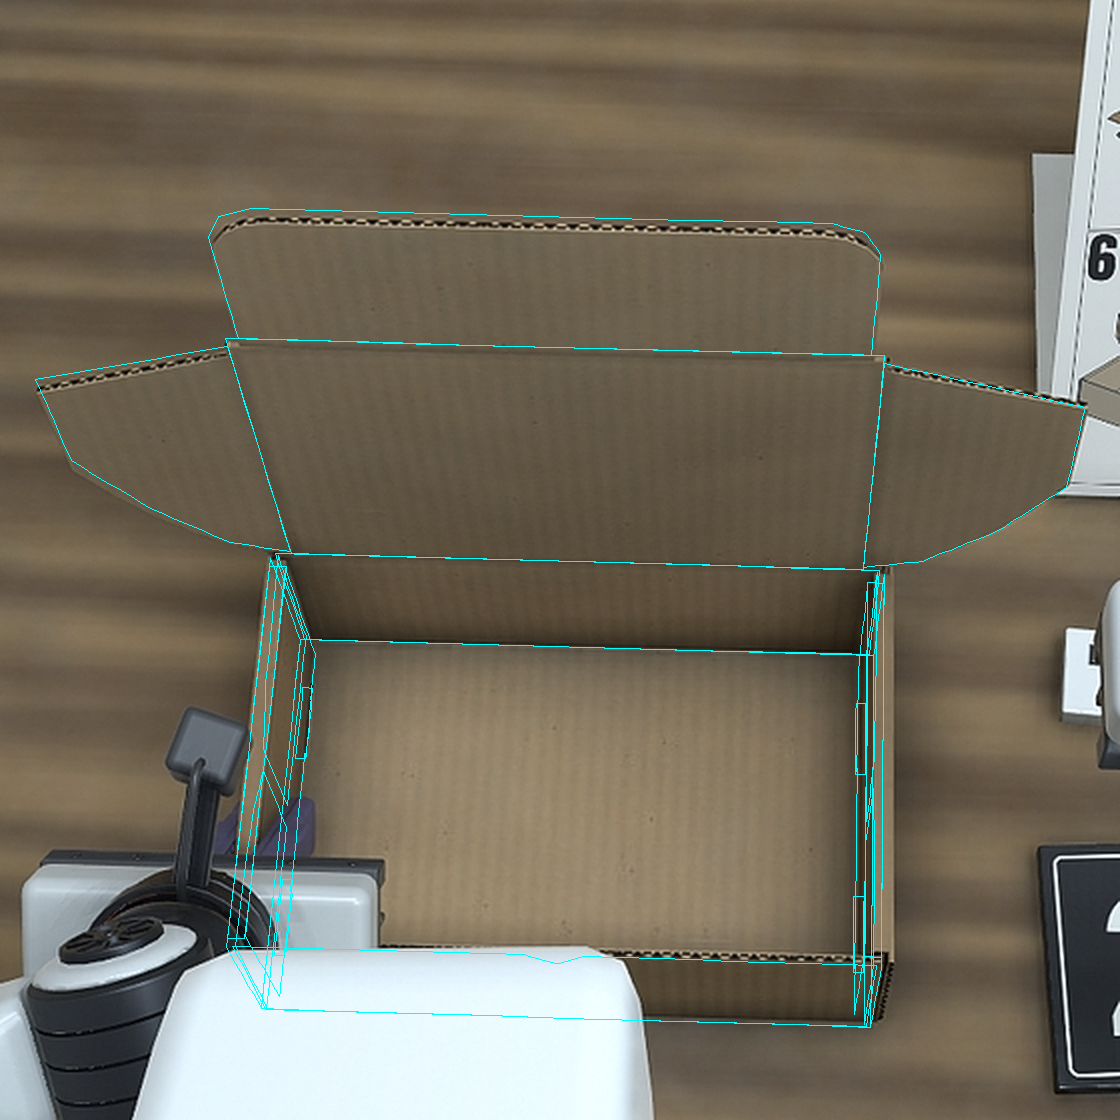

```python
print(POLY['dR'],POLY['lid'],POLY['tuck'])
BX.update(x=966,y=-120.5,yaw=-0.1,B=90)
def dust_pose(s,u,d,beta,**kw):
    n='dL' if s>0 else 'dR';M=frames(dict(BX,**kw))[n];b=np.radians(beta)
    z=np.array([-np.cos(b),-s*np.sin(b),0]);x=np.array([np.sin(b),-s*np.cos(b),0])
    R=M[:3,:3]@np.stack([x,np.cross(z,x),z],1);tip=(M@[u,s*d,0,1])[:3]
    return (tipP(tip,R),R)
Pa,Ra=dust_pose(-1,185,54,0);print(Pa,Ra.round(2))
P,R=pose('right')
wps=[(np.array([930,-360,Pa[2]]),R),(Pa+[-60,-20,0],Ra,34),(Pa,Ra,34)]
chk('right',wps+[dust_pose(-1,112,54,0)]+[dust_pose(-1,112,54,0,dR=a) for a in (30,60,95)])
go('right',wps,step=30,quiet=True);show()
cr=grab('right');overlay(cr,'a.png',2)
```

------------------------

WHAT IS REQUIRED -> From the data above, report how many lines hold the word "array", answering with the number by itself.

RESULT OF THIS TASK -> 2